Daarnaast worden de meststoffen die bij het mestraffinageproces ontstaan, aangewend voor de organische bemesting van de percelen, waardoor er vrijwel geen kunstmest meer behoeft te worden aangewend. Er ontstaat daardoor een natuurlijke kringloop, waarbij het gras wordt gebruikt voor de voedering van het vee, en de meststoffen worden benut voor de bemesting, zonder kunststoffen.
Duurzaamheid
Op het gebied van schoon en zuinig produceren, heeft de agrarische sector nog een aantal belangrijke doelstellingen te behalen. Belangrijkste in deze zijn het terugdringen van emissies en netto energieproducten worden. De AgriMoDEM is vanuit deze wens ontwikkeld, en is op weg om in de markt te worden geïntroduceerd.
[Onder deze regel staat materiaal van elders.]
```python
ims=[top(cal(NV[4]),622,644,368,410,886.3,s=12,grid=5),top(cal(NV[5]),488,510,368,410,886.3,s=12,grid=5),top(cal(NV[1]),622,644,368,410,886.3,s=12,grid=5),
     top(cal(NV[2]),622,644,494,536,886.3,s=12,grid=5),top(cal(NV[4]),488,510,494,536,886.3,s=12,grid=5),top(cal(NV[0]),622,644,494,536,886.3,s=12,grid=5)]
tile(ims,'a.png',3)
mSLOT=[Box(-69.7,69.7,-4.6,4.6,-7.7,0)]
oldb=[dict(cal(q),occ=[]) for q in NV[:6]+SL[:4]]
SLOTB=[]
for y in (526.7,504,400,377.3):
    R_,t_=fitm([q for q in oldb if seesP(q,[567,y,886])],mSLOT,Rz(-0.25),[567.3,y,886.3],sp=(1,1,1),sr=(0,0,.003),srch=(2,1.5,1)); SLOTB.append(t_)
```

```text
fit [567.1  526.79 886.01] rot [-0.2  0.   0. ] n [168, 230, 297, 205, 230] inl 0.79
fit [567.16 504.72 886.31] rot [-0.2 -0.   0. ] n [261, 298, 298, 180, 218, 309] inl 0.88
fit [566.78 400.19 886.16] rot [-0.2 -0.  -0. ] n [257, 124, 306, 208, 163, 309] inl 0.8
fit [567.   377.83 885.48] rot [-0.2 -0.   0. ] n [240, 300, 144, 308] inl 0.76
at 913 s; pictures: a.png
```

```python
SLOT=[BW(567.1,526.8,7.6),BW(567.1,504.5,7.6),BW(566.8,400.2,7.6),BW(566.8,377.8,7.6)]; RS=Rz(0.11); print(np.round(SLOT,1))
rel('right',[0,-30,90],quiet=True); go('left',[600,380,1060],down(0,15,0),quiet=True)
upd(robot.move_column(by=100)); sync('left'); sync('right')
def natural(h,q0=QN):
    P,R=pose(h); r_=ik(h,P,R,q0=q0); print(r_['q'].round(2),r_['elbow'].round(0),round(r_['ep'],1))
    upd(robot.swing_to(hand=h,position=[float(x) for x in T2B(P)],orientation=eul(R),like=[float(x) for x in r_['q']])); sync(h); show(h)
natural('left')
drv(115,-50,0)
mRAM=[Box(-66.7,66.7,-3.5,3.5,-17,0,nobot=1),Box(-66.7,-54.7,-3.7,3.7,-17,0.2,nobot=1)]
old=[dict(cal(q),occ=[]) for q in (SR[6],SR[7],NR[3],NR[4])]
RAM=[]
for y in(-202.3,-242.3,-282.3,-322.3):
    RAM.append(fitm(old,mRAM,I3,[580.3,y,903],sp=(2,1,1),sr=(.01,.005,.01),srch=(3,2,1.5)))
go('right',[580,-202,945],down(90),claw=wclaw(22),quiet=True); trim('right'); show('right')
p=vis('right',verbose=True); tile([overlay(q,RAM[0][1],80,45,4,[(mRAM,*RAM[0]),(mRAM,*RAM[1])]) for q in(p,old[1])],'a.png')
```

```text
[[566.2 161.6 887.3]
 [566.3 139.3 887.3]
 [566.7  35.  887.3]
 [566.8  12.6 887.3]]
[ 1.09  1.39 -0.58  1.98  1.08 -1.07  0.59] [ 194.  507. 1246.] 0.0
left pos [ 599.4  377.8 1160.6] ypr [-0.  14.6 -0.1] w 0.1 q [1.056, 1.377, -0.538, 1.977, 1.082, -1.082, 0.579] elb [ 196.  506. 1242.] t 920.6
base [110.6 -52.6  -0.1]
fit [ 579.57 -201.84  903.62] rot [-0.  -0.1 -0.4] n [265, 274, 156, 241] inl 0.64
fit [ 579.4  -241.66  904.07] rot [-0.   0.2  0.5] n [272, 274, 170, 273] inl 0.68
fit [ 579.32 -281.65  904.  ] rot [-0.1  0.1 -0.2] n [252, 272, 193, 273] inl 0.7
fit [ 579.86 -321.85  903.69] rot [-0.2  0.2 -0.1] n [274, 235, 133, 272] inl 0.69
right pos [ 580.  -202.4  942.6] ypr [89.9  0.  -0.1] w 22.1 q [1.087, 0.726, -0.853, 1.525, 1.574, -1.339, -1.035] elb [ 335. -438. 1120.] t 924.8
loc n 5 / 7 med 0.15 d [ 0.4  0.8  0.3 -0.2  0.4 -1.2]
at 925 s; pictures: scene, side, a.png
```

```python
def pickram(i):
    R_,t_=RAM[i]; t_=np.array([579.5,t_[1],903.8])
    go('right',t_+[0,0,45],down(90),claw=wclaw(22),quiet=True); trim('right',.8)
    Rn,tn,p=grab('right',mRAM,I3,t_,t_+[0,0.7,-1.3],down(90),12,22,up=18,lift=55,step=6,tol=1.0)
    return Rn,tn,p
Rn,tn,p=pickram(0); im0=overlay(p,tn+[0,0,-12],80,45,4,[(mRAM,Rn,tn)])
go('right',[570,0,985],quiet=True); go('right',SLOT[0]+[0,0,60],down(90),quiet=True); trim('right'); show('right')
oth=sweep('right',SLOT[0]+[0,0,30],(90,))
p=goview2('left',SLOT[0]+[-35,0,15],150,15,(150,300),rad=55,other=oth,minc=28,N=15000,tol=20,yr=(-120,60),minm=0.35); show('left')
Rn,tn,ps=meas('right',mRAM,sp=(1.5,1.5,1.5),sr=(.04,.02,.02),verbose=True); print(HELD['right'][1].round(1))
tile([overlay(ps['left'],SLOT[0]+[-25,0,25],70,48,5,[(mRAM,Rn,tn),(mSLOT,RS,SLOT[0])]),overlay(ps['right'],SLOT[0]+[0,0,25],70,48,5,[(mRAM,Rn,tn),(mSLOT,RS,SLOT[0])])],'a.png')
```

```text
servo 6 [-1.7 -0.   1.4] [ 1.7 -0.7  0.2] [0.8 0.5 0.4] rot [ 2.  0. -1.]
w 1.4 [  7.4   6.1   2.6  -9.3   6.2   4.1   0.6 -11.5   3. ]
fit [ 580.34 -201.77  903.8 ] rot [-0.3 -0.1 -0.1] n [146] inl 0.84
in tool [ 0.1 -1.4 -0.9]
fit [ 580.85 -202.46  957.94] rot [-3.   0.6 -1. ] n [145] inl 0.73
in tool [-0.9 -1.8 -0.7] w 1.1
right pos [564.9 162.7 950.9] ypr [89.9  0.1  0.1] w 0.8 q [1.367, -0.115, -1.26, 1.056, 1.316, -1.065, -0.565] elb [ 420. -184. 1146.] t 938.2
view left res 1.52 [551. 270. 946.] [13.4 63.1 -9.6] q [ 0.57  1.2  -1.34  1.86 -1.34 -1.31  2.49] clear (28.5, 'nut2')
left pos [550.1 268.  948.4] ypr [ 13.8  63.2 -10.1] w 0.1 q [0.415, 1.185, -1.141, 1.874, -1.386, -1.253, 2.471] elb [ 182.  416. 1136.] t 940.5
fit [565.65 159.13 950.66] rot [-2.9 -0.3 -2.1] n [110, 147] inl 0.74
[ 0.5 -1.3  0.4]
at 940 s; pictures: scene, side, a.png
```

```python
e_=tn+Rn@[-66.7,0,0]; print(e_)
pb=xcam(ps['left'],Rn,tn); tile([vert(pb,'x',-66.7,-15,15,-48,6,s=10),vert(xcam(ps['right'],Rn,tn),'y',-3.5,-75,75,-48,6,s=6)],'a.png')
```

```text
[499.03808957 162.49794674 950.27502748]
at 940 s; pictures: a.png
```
In het systeem gaat het om een maximale benutting van eigen mineralen, het sluiten van de kringlopen op het eigen bedrijf en in de directe omgeving, eigen energieproductie en het verminderen van emissies. En levert zodoende een bijdrage in de gehele mest-, ammoniak-, en broeikasgassenproblematiek en een bijdrage te leveren aan het duurzaam produceren in de landbouw.
In het kort is het systeem te omschrijven als een geoptimaliseerd vergistingsproces, waarbij door toepassing van nageschakelde technieken het biogas tot aardgaskwaliteit (groengas) wordt opgewerkt, en gescheiden mineralenconcentraten worden geproduceerd.
De input en output van de AgriMoDEM
Eigen rundveemest
De installatie draait goed op enkel mest. Een enkele installatie kan maximaal 5.000 m3 per jaar verwerken (circa 200 melkkoeien). De zo vers mogelijke mest zal uit de rundveestallen worden gepompt, om vervolgens vanuit de bufferopslag door een versnijderpomp in de hydrolysereactor te worden gepompt.
In de opstartfase, en bij een mogelijk verstoord proces, zullen melasse, zwavelzuur en salpeterzuur aan de verse mest worden toegevoegd om daarmee het optimale milieu voor de hydrolyse bacteriën te creëren.
Groengas
Per m3 rundveemest zal circa 20 Nm3 groengas van aardgaskwaliteit worden geproduceerd. Van de op jaarbasis circa 100.000 Nm3 zal circa 10% worden verbruikt door de C.V.-ketel die het proces zal verwarmen. De melkveehouderij is zelf geen groot gasverbruiker. Het 'overtollige' groengas zal zodoende worden afgezet op het regionale aardgasnetwerk.
Mocht op termijn het rijden op aardgas zich verder doorontwikkelen, dan zal de levering van het groene gas als transportbrandstof aan een tankstation een mogelijkheid zijn.
Door het toepassen van mestraffinage op het bedrijf van initiatiefnemer kan het bedrijf volledig in de eigen energiebehoefte voorzien en daarnaast een relatief grote bijdrage leveren in de vorm van duurzame energie (bijvoorbeeld in de vorm van het leveren van gas aan een woonwijk).
Zonne-energie
Door initiatiefnemer wordt nog nader onderzocht of er mogelijkheden zijn voor zonne-energie.